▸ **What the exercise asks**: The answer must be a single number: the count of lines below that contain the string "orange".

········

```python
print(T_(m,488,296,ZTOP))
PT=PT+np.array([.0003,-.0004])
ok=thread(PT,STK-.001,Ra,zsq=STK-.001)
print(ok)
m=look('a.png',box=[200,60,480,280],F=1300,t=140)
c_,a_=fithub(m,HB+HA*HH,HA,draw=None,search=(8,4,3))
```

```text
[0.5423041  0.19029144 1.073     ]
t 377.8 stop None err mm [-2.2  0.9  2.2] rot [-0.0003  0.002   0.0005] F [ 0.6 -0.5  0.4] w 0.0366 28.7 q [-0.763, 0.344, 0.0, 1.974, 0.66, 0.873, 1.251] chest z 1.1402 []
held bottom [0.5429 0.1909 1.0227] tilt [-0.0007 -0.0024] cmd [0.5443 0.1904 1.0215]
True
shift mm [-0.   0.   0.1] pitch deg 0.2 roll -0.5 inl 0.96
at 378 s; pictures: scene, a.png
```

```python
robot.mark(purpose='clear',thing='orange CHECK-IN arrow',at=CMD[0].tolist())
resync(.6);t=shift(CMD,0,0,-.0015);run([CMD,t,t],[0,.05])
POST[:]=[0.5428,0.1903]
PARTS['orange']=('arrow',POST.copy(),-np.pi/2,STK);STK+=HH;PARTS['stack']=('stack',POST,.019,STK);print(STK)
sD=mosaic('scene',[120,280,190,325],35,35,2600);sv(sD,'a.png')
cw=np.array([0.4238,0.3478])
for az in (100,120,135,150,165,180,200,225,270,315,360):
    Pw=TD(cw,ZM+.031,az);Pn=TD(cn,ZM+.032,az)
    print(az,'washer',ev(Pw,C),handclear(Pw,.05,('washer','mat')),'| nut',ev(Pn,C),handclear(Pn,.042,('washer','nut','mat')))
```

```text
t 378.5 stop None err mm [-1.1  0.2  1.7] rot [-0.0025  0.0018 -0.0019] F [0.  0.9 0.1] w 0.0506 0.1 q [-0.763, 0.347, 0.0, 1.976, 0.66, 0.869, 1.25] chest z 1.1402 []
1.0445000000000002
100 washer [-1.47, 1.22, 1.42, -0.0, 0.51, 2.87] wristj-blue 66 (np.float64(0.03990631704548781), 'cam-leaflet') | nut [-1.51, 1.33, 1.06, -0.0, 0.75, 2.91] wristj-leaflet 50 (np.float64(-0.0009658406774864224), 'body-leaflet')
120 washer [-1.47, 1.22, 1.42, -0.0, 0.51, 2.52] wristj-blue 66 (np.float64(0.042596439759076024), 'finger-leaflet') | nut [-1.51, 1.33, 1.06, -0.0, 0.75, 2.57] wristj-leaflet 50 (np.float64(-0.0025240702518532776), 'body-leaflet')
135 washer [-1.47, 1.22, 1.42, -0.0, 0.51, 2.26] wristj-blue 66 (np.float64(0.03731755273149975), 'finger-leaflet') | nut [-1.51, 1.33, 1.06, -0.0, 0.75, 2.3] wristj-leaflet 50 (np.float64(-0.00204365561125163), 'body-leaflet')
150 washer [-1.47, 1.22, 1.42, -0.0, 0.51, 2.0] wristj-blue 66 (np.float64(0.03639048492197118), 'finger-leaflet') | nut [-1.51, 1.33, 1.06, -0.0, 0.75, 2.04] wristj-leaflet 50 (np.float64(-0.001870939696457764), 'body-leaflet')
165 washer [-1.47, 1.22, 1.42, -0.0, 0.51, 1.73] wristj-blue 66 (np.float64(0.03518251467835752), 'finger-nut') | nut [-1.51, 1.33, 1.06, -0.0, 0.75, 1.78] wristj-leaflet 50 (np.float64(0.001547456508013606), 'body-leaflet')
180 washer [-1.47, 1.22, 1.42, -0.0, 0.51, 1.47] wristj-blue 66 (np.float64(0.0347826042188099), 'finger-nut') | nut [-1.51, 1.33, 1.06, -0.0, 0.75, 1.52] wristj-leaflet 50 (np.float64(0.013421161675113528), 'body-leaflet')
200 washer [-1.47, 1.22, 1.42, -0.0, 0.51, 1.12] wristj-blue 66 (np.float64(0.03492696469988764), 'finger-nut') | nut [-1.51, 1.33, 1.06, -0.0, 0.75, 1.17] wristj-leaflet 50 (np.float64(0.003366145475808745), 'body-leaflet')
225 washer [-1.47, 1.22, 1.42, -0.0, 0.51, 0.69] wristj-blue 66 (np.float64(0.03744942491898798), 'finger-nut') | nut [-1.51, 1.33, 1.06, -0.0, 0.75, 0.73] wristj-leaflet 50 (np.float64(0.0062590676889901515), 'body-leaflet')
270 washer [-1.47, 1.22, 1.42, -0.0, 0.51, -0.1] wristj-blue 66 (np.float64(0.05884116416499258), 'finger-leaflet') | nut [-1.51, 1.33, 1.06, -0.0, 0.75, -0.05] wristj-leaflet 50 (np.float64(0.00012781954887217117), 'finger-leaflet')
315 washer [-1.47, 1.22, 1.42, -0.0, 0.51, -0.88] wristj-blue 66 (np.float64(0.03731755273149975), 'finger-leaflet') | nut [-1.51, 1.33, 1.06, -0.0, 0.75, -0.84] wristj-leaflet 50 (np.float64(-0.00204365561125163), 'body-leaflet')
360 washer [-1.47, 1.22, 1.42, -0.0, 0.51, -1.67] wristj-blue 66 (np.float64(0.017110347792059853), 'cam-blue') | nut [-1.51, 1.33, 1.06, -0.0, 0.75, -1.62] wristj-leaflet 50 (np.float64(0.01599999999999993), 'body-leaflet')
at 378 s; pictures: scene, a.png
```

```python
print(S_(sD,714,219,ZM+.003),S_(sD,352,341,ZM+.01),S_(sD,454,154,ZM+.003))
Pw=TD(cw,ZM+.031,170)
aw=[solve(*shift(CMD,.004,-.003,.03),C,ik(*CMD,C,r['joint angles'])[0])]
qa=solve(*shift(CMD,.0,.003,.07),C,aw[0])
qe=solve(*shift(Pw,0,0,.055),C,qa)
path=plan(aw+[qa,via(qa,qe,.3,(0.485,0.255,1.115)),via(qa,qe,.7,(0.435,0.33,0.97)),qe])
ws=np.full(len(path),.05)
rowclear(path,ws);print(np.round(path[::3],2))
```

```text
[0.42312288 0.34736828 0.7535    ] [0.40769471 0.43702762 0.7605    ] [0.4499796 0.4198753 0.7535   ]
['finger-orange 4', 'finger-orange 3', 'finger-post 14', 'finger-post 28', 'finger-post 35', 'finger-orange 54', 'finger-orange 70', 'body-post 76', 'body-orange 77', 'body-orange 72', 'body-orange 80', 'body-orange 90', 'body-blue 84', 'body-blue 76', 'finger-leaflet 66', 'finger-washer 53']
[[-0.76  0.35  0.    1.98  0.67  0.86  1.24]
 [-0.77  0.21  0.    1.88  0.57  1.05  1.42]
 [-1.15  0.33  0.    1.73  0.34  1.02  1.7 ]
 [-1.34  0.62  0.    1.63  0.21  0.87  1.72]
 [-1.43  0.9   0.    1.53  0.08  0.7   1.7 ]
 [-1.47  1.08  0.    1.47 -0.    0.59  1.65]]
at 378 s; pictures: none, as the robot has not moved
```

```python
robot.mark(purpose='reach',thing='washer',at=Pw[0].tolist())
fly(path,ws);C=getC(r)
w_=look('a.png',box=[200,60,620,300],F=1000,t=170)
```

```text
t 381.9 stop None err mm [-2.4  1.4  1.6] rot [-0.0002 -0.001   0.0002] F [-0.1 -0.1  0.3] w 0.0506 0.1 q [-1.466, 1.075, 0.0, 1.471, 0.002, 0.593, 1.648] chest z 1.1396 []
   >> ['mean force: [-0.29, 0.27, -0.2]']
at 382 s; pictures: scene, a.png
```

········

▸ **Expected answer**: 3